Accordingly, the Final Rule not only requires employers not to enter into or “attempt to enter into” employee non-compete agreements, it also requires employers to rescind their existing non-compete agreements, and then notify the current and former employees that the non-compete is rescinded within forty-five days. The Final Rule provides a form for the notice of recission. The obligation to rescind existing non-compete clauses does not apply where a cause of action related to a non-compete clause accrued prior to September 4, 2024.
There are a few exceptions. The ban will not apply to sales of a bona fide business or its assets. The Final Rule has limited application to “senior executives”. For those employees, it is considered an unfair trade practice to enter into or attempt to enter into a non-compete clause, or to enforce or attempt to enforce a non-compete entered into after the effective date, leaving employers free to enforce non-compete clauses entered into with senior executives prior to the effective date. The Federal Trade Commission Act, which provides the authority for the Final Rule, also does not apply to the following industries: banking, savings and loan institutions, federal credit unions, common carriers, air carriers and foreign air carries and certain persons subject to the Packers and Stockyards Act. It also does not apply to franchisors and franchisees (although it does apply to their employees).
Employees subject to non-competes can prepare by ensuring that no cause of action accrues prior to the effective date. Employees can use the uncertainty surrounding the Final Rule in negotiating employment agreements with new employers. Employees should ensure that they are complying with any trade secret, confidential information or non-solicitation provisions.

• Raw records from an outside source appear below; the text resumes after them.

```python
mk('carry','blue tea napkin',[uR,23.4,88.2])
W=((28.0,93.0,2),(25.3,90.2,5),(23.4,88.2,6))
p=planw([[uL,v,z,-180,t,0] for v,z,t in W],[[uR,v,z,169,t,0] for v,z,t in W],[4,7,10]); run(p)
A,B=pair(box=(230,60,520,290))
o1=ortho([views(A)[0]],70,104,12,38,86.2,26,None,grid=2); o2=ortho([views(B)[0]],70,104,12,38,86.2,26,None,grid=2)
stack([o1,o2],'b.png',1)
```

They should also take steps to determine whether they are considered “senior executives” (such that their non-competes will stay in place) or if any other exception applies.
Employers must take steps to identify which employees are subject to the Final Rule. They must prepare to issue rescission notices to employees who are not “senior executives” and do not fall under any other exceptions. Negotiation of new employment agreements is complicated by the looming impact of the Final Rule. For this reason, employers should ensure that they have enforceable agreements with employees to protect trade secrets, confidential information, and key customer and employee relationships. This will be the only means available to employers to protect those interests should the Final Rule take effect. Employers should ensure that existing agreements have the appropriate severability clauses such that if the non-compete section is rescinded, the rest of the agreement stays in place. They should also ensure that the provision is drafted in such a way that it is severable from the rest of the employment agreement.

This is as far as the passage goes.